Her arms swing with exaggerated arcs, shoulders thrown back, head oscillating with each step as if her neck has forgotten its primary function. The display is almost theatrical in its excess, a one-woman show performed exclusively for an audience of one who didn't purchase a ticket.
When she finally reaches the car, she plants her hands on her hips—the universal pose of the ineffectually outraged. I let her stand there, exposed to the drizzle, watching water droplets collect on those absurd shoulder pads.
I hold my position. Ten seconds. Fifteen.
Her weight shifts from one foot to the other. A muscle in her jaw twitches.
I press the window control with deliberate languor, savoring the near-silent hydraulic descent of the glass.
Each millimeter reveals more of the parking lot's ambient noise—distant traffic, the hum of the shelter's ancient HVAC system, and most importantly, Emmaleen Rourke’s increasingly agitated breathing.

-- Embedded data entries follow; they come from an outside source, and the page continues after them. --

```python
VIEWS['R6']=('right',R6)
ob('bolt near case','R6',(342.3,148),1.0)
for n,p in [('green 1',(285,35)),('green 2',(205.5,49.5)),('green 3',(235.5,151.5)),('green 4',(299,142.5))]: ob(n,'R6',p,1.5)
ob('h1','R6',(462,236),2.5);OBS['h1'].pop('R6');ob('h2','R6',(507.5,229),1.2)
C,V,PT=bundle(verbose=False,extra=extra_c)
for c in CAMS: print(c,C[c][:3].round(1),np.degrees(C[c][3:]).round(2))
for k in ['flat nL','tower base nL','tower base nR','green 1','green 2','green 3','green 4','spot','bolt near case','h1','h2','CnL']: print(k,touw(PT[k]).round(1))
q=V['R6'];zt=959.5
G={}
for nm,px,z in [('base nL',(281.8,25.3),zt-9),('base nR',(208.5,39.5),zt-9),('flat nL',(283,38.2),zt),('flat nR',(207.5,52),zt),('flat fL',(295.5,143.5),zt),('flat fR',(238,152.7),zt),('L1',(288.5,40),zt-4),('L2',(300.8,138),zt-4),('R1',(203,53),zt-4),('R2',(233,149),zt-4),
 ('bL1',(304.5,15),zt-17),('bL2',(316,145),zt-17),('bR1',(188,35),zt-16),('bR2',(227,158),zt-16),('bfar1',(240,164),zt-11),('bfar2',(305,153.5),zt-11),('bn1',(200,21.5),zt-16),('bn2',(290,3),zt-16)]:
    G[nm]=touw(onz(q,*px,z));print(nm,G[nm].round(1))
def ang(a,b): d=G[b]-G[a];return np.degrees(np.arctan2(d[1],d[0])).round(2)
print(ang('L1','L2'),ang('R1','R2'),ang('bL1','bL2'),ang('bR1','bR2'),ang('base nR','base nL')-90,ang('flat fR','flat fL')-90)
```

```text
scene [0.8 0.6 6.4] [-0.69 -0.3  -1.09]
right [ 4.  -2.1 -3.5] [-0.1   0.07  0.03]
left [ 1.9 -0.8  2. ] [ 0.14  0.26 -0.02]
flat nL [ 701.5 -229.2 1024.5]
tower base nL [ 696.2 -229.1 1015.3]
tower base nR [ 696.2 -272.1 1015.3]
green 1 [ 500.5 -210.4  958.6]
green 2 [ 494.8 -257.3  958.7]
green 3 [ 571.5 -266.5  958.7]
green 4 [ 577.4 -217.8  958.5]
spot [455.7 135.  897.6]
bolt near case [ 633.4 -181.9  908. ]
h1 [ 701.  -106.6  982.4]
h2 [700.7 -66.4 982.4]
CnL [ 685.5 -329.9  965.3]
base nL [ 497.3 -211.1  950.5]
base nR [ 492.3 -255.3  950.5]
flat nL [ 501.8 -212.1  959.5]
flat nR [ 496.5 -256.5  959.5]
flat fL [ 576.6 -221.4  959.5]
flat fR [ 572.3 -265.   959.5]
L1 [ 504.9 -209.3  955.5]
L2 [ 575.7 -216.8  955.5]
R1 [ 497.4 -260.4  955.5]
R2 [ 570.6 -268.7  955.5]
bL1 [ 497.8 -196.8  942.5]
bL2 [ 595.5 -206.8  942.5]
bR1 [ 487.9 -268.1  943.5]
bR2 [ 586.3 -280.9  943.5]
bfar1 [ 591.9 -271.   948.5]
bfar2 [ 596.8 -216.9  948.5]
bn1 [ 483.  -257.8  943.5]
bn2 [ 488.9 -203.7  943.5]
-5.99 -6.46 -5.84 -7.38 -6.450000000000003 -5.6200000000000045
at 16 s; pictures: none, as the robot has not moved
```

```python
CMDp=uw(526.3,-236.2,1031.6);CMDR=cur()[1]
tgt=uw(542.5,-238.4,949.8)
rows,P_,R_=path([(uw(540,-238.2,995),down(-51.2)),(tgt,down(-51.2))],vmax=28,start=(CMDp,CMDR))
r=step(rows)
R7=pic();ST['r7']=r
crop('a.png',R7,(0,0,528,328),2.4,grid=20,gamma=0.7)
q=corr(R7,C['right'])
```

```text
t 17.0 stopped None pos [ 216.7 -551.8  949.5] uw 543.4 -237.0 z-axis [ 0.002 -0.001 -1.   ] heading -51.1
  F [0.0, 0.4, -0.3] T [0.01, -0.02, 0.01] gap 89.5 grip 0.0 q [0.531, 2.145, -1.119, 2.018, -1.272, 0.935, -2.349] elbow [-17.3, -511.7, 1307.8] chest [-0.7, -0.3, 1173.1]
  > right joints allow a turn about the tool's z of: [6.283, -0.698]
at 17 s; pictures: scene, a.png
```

The torture of anticipation breaks her.
"You could have told me where we were meeting instead of making me look like an idiot," she blurts, words tumbling out in a breathless rush.
"And don't look at me that way! Saint Forgetful moved all my stuff to the utility closet, and Lena, the Clipboard Tyrant, wouldn't let me in until six-thirty this morning even though my clothes weren't even in there, they had been given away.
" Her arms rise up, flop back down in defeat.
"And then… some woman named Darla stole my only clean shirt, and the shower line was seven people deep, and—"
Her rant has the structural integrity of a house of cards in a wind tunnel.
Each detail more disconnected than the last, proper nouns and grievances colliding in linguistic chaos.
It's a nervous tell, this verbal hemorrhaging.
When boxed into corners, Emmaleen Rourke doesn't freeze or flee—she floods the zone with irrelevant information.
It's infuriating. This childish, undisciplined explosion of complaints that mean nothing, solve nothing.
It's also, in some inexplicable way, endearing—like watching a kitten attack its own reflection, confusing and strangely captivating.
And that's the problem. That's the crack in my armor I can't afford. This contradictory response her chaos creates in me—annoyance braided with something dangerously close to fondness—is precisely what makes her lethal to everything I've built.
"Get in."
Two words. Surgical precision. The verbal equivalent of a bullet between the eyes.
Her mouth snaps shut mid-sentence, leaving whatever inane detail about shower schedules or stolen shirts hanging in the damp air between us. Those pale green eyes widen—shock at being interrupted, at the abrupt command, at the realization that her tedious narrative holds no interest for me.